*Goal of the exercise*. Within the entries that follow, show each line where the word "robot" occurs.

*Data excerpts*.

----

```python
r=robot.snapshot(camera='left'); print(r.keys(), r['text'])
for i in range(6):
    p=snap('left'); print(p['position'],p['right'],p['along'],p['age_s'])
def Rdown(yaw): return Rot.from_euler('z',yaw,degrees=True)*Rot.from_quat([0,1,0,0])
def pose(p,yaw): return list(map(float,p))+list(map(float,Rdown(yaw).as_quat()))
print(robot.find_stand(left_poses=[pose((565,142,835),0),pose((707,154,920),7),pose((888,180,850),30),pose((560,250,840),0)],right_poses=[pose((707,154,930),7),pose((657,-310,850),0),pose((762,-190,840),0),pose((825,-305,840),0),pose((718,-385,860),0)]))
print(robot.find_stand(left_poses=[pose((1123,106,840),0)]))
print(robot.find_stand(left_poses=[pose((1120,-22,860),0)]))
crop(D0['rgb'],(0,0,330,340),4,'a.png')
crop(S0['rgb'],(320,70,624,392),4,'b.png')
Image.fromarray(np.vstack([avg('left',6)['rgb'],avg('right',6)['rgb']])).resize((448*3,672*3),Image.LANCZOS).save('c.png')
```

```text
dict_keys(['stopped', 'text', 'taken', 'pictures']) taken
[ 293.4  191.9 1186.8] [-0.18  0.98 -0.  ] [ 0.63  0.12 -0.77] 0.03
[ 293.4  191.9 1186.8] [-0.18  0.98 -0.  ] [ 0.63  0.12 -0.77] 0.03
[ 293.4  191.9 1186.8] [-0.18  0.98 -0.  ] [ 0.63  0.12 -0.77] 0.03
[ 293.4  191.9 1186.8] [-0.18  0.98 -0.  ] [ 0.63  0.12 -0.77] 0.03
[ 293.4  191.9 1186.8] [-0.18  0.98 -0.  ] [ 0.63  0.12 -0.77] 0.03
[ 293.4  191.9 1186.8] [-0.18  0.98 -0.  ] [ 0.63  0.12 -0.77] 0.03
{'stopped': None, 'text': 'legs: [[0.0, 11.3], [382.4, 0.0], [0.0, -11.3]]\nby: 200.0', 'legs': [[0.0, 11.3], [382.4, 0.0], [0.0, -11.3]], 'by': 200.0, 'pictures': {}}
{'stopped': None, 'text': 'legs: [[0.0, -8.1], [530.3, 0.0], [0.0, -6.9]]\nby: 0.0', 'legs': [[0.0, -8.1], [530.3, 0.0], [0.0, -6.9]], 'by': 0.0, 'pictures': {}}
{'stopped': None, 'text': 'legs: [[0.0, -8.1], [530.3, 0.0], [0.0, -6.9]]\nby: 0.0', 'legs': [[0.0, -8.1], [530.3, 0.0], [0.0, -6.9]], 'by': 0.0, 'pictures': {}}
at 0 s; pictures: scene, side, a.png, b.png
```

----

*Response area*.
r=robot.snapshot(camera='left'); print(r.keys(), r['text'])
print(robot.find_stand(left_poses=[pose((565,142,835),0),pose((707,154,920),7),pose((888,180,850),30),pose((560,250,840),0)],right_poses=[pose((707,154,930),7),pose((657,-310,850),0),pose((762,-190,840),0),pose((825,-305,840),0),pose((718,-385,860),0)]))
print(robot.find_stand(left_poses=[pose((1123,106,840),0)]))
print(robot.find_stand(left_poses=[pose((1120,-22,860),0)]))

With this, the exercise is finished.